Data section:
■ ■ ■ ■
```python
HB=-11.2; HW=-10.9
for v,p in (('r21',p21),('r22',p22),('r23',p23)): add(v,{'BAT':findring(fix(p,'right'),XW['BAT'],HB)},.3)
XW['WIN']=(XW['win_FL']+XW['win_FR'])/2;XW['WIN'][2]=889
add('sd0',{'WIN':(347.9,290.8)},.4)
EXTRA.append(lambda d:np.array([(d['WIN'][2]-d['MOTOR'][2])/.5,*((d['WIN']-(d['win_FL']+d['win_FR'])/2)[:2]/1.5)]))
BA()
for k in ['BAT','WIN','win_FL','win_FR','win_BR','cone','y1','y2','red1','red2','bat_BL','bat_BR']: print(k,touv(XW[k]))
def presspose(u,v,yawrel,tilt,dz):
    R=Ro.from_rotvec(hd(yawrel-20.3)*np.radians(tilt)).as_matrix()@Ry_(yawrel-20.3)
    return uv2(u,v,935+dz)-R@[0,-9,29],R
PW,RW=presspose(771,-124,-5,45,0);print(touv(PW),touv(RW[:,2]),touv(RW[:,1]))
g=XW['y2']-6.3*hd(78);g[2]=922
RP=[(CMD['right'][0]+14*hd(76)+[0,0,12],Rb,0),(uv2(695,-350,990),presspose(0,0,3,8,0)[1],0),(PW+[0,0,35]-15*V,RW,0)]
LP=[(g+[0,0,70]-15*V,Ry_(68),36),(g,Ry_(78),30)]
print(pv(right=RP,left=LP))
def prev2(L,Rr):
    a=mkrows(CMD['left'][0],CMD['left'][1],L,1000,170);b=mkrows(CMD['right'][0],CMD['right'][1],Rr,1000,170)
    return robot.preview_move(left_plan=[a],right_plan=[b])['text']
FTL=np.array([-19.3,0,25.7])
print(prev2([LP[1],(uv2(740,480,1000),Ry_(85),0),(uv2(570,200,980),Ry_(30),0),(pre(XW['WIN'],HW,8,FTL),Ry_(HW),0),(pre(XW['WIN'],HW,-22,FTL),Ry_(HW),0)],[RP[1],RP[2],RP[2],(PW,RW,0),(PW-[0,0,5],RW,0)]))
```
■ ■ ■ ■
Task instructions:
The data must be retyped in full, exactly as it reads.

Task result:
```python
HB=-11.2; HW=-10.9
for v,p in (('r21',p21),('r22',p22),('r23',p23)): add(v,{'BAT':findring(fix(p,'right'),XW['BAT'],HB)},.3)
XW['WIN']=(XW['win_FL']+XW['win_FR'])/2;XW['WIN'][2]=889
add('sd0',{'WIN':(347.9,290.8)},.4)
EXTRA.append(lambda d:np.array([(d['WIN'][2]-d['MOTOR'][2])/.5,*((d['WIN']-(d['win_FL']+d['win_FR'])/2)[:2]/1.5)]))
BA()
for k in ['BAT','WIN','win_FL','win_FR','win_BR','cone','y1','y2','red1','red2','bat_BL','bat_BR']: print(k,touv(XW[k]))
def presspose(u,v,yawrel,tilt,dz):
    R=Ro.from_rotvec(hd(yawrel-20.3)*np.radians(tilt)).as_matrix()@Ry_(yawrel-20.3)
    return uv2(u,v,935+dz)-R@[0,-9,29],R
PW,RW=presspose(771,-124,-5,45,0);print(touv(PW),touv(RW[:,2]),touv(RW[:,1]))
g=XW['y2']-6.3*hd(78);g[2]=922
RP=[(CMD['right'][0]+14*hd(76)+[0,0,12],Rb,0),(uv2(695,-350,990),presspose(0,0,3,8,0)[1],0),(PW+[0,0,35]-15*V,RW,0)]
LP=[(g+[0,0,70]-15*V,Ry_(68),36),(g,Ry_(78),30)]
print(pv(right=RP,left=LP))
def prev2(L,Rr):
    a=mkrows(CMD['left'][0],CMD['left'][1],L,1000,170);b=mkrows(CMD['right'][0],CMD['right'][1],Rr,1000,170)
    return robot.preview_move(left_plan=[a],right_plan=[b])['text']
FTL=np.array([-19.3,0,25.7])
print(prev2([LP[1],(uv2(740,480,1000),Ry_(85),0),(uv2(570,200,980),Ry_(30),0),(pre(XW['WIN'],HW,8,FTL),Ry_(HW),0),(pre(XW['WIN'],HW,-22,FTL),Ry_(HW),0)],[RP[1],RP[2],RP[2],(PW,RW,0),(PW-[0,0,5],RW,0)]))
```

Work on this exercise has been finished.